Lorsque je suis bien certaine d’avoir rédigé un document clair et complet, je dois encore vérifier la concordance entre le texte et les annexes, puis mettre ces annexes en pages.  Ça, c’est le pire : insérer une dizaine de documents aux formats les plus divers dans un Word.  Suis pas graphiste, moi.  Pour pimenter le travail, je me livre également au petit jeu du « qui a dit quoi ».  Ne connaissant pas le nom de tous les intervenants, il me faut guetter l’énonciation du patronyme par un autre participant pour résoudre l’énigme.

Mais…  Tout n’est pas qu’aridité, sang, sueur et larmes.  Où vais-je trouver du plaisir, me demanderez-vous ?  Ce qui est excitant dans la rédaction d’un rapport (si, si, je vous jure qu’il y a des aspects excitants), c’est le choix des mots.  Entre « Tartempion affirme », « Tartempion déclare », « Tartempion soutient », « Tartempion précise » et « Tartempion ajoute », il y a de la nuance.  J’aurais pu écrire « Tartempion dit », mais non.  Je vaux beaucoup mieux que ça.  C’est pour ça que c’est moi qui rédige les PV des CE de ce grand groupe !  Enfin, j’aime à le croire.  J’ose espérer que s’ils continuent à me confier ce travail, c’est qu’il est fidèle à ce qui s’est dit en séance.  Je m’accroche donc à cette reconnaissance portant sur la qualité de mon travail, à défaut de pouvoir m’appuyer sur une reconnaissance financière (je n’entrerai pas dans les détails à ce sujet-là).  Au passage, avez-vous perçu la différence entre « je m’accroche » et « je m’appuie » ?  Pas pareil, hein ?

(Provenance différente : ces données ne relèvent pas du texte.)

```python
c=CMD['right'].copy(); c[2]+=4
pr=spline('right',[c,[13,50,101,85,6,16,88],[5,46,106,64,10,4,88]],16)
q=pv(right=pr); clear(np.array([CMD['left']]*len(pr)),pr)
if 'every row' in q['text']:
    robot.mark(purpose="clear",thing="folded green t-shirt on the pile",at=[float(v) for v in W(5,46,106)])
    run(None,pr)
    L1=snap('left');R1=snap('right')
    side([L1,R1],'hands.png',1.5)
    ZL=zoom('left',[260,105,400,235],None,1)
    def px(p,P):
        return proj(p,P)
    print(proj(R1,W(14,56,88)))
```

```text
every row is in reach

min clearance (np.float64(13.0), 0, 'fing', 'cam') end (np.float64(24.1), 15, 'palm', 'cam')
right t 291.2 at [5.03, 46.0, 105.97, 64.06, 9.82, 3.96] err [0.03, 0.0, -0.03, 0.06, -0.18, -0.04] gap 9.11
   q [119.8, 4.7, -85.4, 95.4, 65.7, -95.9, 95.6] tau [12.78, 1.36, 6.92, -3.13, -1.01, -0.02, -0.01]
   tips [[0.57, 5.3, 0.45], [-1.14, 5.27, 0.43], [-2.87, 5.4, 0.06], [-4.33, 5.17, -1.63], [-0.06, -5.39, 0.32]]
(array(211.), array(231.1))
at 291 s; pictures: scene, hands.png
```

L’un dans l’autre, entre réécoutes, rédaction, chipotages de mise en page, échanges de mails pour obtenir des précisions, le PV d’une réunion de deux heures m’en a pris dix-sept, déplacement non compris…  Pensez-y, la prochaine fois que vous recevrez un PV dans votre boîte mail : derrière le document se cache peut-être un tâcheron de bonne volonté qui a tenté de vous faire vivre ce qui a été vécu, de vous faire entendre ce qui a été dit.  Si cela peut vous motiver à le lire…  je n’aurai pas tout à fait perdu mon temps.